The bears have a ready-made explanation: short-covering. They’re not wrong. As we’ve discussed throughout this rally, short interest was elevated coming into the reversal, and headline-driven squeezes have a ceiling. Trump’s “deal” comments ignited the move; the Islamabad talks and ships clearing the Strait of Hormuz extended it. That’s a momentum sequence built on sentiment, not earnings revisions or balance sheet improvements. When hope meets a harsher reality, these moves tend to give back ground quickly.
However, the technical setup suggests more than just pure short-covering. The 50-day moving average never crossed below the 200-day during the entire selloff, and no death cross was ever confirmed. The VIX has retreated below 20. Breadth has improved. These are not the internals of a market in distribution. The comparison to the post-Liberation Day rally holds. The market also looked like a short squeeze at the time, and it kept going.

The honest answer is that both camps are right about their respective pieces. This rally was ignited by short-covering but sustained by technical confirmation. With JPMorgan’s earnings in the rearview and a full slate of S&P 500 companies reporting over the next three weeks, the market now has a fundamental catalyst to anchor to, or a reason to re-examine the bull case more critically. The macro and geopolitical backdrop hasn’t structurally changed. It’s softened. That’s not the same thing.
We’re watching the all-time high level as both a magnet and a potential ceiling. A clean breakout on improving volume would be a meaningful signal that this is more than just borrowed momentum. Until then, we’re adding exposure on confirmed strength while keeping stop levels intact.

Anthropic's Valuation Doubles In Two Months
Anthropic, the company developing the Claude AI model, is reportedly taking investor offers that would value it upwards of $800 billion. If they decided to offer more shares, the price would be more than double the $350 billion valuation it had just two months ago, at the time of its February fundraising round. The company hasn't accepted any offers yet, and there's no guarantee it will.
Revenue growth seems to be behind the investor interest. Anthropic recently disclosed it has reached $30 billion in annualized revenue, up sharply from $19 billion just months earlier. For context, rival OpenAI is generating roughly $2 billion per month in revenue and recently raised over $120 billion at an $850 billion valuation.
Further driving investor interest is that they know of the potential for a market IPO in the Fall.

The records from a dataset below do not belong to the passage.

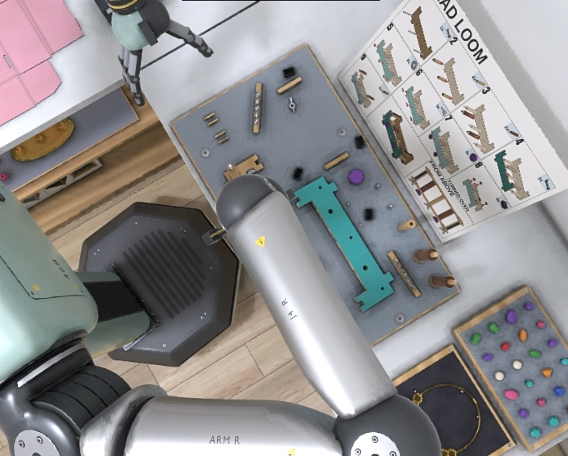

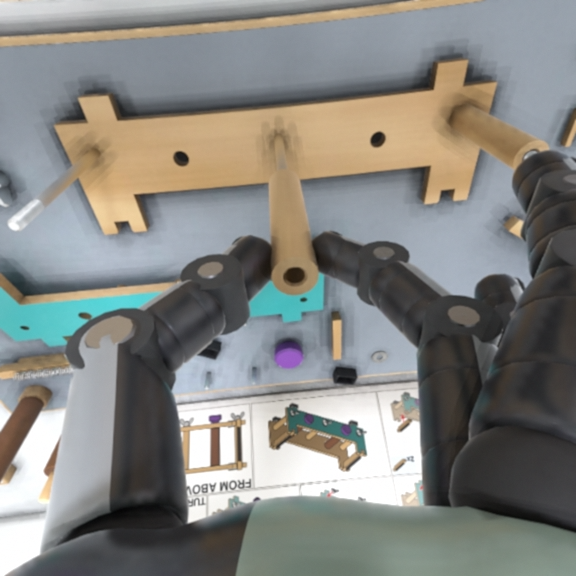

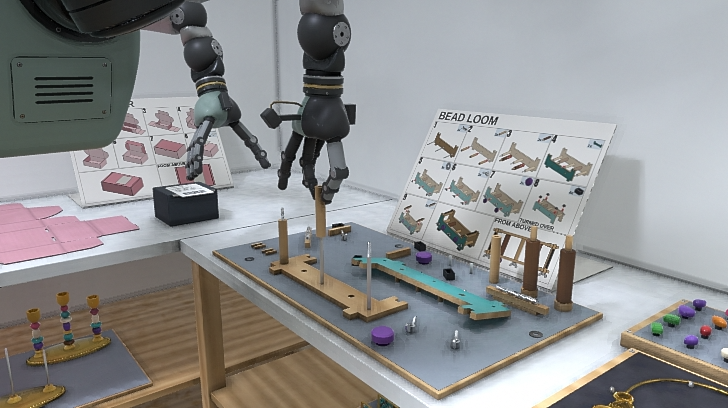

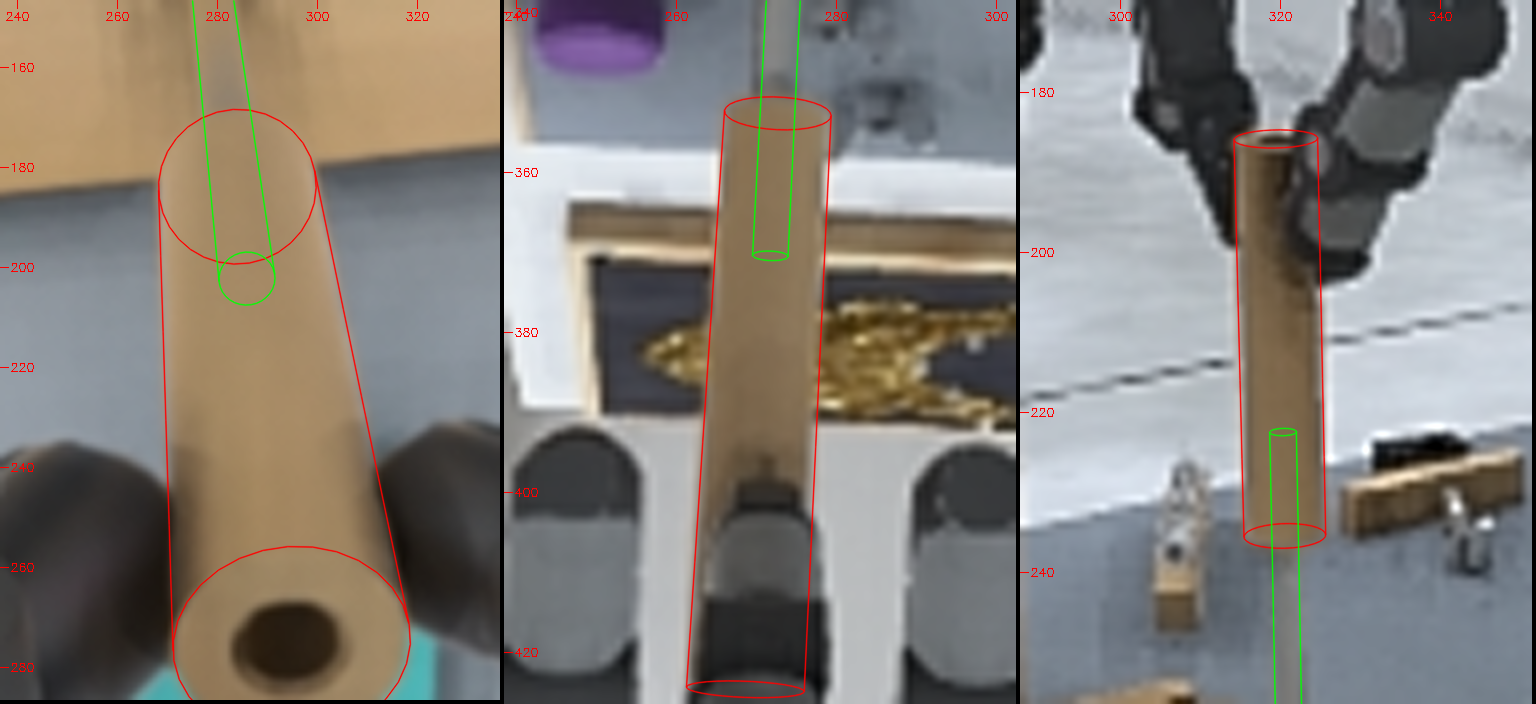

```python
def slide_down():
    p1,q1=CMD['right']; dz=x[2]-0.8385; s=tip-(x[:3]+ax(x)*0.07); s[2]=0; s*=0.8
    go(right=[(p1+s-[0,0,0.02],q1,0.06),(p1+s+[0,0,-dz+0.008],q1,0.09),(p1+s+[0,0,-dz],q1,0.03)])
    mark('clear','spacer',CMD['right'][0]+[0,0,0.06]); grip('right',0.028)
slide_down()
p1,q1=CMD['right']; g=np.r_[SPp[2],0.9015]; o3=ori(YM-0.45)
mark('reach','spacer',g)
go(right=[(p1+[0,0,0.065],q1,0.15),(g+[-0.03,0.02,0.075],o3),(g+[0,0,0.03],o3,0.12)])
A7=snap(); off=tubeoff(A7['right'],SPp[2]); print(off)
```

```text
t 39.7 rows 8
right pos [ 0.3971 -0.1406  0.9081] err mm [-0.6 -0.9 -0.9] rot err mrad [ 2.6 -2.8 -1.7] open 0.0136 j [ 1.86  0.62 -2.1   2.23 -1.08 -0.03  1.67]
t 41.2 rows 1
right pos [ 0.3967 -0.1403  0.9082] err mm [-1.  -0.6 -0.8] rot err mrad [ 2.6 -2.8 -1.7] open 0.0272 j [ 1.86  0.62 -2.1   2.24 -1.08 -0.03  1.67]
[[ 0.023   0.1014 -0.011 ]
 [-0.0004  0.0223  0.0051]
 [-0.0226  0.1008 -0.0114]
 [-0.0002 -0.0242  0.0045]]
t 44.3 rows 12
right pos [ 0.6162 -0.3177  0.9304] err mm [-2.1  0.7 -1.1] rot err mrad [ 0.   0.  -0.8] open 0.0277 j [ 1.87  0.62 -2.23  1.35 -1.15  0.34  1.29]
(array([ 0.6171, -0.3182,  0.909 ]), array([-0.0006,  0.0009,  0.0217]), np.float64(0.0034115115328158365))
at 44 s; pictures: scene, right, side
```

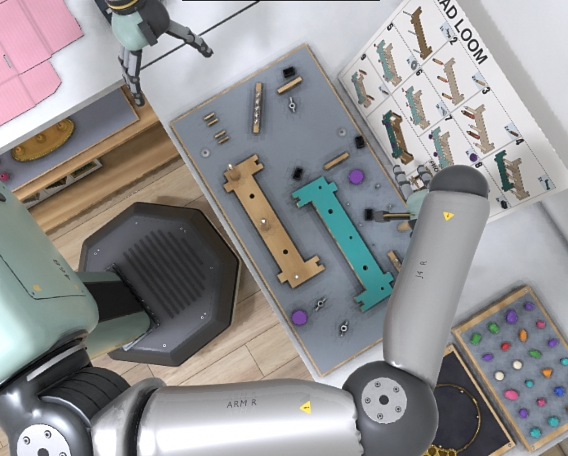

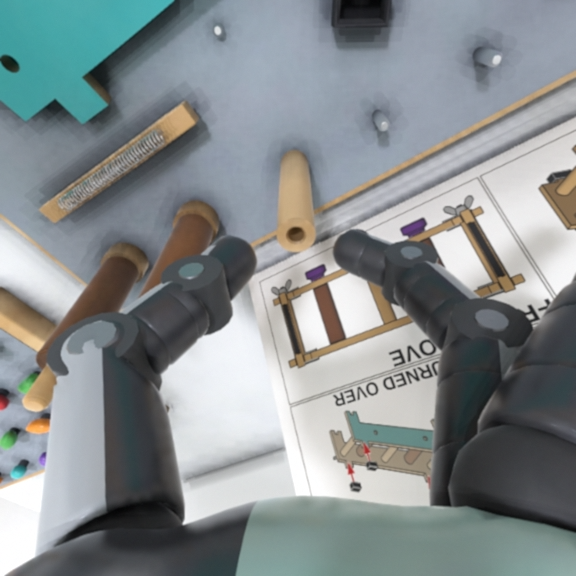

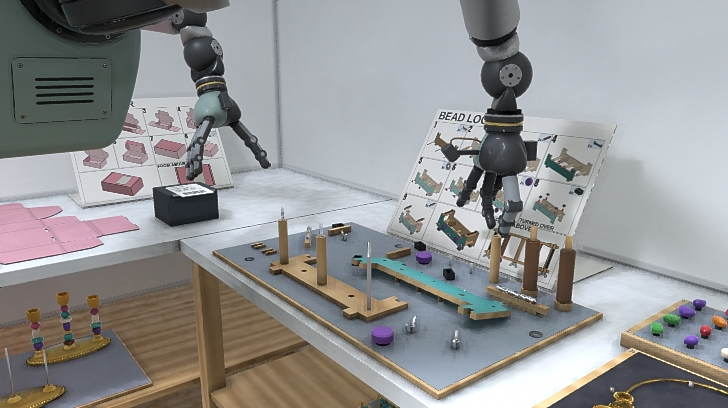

Will Private Credit Cause The Next Crisis?
When subprime defaults started to increase, losses weren’t the only problem. Equally important was a lack of trust among the largest financial institutions. Eroding confidence was most evident in the boiler room of the financial system, the overnight Fed Funds and repo markets.
These overnight loan markets ensure banks and brokers have ample daily liquidity to function. The biggest risk to the financial system is the concern that money lent today will not be repaid tomorrow. Once the rumors of losses started to grow, Wall Street questioned what their counterparties might be on the hook for. Trust was lost, and the overnight repo markets seized up.
Lehman Brothers, which had survived the Great Depression, went bankrupt in a weekend. AIG, a large issuer of synthetic insurance, collapsed. Many of the world’s largest banks and brokers were on the brink of failure. The web of leverage and derivatives surrounding subprime mortgages was so tight that pulling on one thread unraveled the entire financial structure.
While it’s fair to say that defaulting subprime borrowers were certainly the match, the bonfire, fueled by greed and irrational expectations, had been building for years.